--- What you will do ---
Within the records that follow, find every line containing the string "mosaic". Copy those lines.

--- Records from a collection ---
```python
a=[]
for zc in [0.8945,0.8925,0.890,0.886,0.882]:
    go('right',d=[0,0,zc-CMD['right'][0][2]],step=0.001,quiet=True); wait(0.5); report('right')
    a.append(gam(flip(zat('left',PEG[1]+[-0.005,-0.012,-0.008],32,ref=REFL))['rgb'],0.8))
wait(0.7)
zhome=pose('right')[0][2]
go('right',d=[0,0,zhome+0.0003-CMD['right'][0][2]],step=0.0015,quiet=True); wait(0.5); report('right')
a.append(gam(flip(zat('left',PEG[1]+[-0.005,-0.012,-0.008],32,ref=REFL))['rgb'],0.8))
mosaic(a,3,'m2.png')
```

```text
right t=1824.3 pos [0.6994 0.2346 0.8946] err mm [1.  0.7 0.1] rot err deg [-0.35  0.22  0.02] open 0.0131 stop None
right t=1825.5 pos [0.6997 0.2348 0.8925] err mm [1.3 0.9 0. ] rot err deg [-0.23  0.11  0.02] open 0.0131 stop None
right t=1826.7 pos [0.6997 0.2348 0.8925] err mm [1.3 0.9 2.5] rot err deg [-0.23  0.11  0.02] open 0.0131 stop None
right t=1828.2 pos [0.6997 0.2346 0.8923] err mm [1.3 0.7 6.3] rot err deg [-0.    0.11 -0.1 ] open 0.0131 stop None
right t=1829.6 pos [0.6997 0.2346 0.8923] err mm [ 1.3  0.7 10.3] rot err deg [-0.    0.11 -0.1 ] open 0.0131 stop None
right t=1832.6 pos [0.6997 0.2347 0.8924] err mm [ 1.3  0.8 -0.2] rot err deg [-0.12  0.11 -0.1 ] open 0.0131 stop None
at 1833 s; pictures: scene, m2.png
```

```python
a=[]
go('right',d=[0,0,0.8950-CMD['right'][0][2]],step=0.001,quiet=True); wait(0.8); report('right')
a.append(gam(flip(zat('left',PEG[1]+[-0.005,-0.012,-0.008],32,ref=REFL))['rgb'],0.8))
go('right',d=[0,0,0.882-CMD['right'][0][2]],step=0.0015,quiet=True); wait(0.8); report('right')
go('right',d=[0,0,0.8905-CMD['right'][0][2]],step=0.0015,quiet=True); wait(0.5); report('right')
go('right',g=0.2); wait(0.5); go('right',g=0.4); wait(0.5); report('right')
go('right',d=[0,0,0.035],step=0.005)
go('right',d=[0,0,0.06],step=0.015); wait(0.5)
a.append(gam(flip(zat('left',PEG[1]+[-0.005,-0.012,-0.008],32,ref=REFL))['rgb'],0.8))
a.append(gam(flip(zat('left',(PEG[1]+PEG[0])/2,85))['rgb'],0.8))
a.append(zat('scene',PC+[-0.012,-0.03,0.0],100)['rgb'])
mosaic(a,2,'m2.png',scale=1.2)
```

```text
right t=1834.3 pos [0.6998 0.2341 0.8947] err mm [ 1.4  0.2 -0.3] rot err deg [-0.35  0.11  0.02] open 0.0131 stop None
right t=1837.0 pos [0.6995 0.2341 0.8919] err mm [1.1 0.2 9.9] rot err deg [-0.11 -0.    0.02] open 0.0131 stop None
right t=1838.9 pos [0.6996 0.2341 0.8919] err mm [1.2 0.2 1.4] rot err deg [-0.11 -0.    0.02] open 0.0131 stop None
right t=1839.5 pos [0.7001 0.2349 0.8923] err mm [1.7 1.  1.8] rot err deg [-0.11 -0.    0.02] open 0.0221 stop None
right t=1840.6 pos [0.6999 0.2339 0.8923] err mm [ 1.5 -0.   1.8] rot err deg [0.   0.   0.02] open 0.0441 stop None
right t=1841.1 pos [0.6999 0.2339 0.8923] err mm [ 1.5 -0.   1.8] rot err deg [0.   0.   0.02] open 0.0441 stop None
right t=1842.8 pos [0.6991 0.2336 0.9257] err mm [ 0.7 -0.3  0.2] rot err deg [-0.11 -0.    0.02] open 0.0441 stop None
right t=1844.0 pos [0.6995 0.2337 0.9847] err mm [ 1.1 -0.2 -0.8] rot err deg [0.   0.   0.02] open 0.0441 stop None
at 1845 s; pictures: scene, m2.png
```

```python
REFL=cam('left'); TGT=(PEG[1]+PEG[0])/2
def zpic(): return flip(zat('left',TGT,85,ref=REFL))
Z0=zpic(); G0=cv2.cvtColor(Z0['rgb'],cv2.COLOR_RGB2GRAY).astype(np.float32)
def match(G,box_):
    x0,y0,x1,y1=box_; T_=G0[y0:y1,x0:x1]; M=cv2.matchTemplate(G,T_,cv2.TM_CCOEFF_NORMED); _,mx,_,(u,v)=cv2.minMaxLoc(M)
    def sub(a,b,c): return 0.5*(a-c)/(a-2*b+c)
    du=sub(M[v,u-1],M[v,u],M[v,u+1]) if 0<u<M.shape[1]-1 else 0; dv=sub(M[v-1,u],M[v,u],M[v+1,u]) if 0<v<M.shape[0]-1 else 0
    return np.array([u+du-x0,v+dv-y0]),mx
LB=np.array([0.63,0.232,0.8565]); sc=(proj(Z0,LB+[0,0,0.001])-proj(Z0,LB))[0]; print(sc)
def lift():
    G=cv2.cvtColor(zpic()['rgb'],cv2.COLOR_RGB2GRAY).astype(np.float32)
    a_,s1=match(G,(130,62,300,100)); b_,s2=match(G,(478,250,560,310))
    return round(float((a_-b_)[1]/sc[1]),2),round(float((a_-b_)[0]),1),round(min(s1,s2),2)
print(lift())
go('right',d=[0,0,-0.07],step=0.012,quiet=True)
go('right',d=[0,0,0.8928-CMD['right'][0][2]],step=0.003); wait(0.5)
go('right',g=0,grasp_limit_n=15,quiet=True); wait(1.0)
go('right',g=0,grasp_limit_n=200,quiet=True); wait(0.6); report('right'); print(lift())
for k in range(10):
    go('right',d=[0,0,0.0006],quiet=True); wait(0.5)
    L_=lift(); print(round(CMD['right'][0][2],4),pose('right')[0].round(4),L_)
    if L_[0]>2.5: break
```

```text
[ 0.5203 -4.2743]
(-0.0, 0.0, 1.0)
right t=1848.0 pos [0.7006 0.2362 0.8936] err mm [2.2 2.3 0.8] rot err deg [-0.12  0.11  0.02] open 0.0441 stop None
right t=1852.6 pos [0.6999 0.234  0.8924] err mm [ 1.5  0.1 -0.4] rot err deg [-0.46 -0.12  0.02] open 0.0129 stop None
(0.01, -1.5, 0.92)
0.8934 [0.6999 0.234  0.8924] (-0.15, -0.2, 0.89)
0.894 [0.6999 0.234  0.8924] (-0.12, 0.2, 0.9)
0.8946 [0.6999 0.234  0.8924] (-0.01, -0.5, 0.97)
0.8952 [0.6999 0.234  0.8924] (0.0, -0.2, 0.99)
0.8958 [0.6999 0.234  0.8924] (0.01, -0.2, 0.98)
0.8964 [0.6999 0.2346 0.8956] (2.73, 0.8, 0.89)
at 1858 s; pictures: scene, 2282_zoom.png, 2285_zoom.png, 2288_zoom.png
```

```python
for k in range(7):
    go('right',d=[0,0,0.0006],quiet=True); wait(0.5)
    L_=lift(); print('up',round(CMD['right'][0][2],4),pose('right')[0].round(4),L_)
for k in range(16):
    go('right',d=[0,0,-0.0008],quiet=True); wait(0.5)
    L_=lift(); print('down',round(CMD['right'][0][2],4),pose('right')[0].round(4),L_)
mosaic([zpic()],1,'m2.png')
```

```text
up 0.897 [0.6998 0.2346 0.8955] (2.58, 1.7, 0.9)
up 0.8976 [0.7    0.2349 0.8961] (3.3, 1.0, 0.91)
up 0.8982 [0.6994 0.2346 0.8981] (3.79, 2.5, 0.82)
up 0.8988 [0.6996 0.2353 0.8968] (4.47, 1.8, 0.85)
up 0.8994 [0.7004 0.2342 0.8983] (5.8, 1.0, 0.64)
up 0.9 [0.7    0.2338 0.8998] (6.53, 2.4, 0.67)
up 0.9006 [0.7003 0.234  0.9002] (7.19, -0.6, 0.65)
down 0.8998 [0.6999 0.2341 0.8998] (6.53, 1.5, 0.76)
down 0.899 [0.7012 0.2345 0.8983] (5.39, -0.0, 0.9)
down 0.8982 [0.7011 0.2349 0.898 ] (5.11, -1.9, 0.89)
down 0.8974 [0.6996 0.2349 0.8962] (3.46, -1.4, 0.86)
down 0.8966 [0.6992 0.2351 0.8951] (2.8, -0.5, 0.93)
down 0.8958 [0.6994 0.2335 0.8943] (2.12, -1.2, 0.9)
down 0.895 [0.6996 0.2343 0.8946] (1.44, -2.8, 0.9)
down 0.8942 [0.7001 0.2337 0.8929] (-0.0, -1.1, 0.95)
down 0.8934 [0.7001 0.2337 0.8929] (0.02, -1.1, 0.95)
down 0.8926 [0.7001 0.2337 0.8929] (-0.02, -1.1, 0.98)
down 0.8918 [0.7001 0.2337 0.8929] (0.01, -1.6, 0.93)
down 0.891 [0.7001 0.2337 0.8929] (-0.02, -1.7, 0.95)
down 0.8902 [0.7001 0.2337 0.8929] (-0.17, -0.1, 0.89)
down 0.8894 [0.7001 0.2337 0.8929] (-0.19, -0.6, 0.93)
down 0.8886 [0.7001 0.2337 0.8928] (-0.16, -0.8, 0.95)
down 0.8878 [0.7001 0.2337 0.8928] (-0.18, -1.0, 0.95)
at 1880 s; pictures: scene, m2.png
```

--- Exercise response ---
mosaic(a,3,'m2.png')
mosaic(a,2,'m2.png',scale=1.2)
mosaic([zpic()],1,'m2.png')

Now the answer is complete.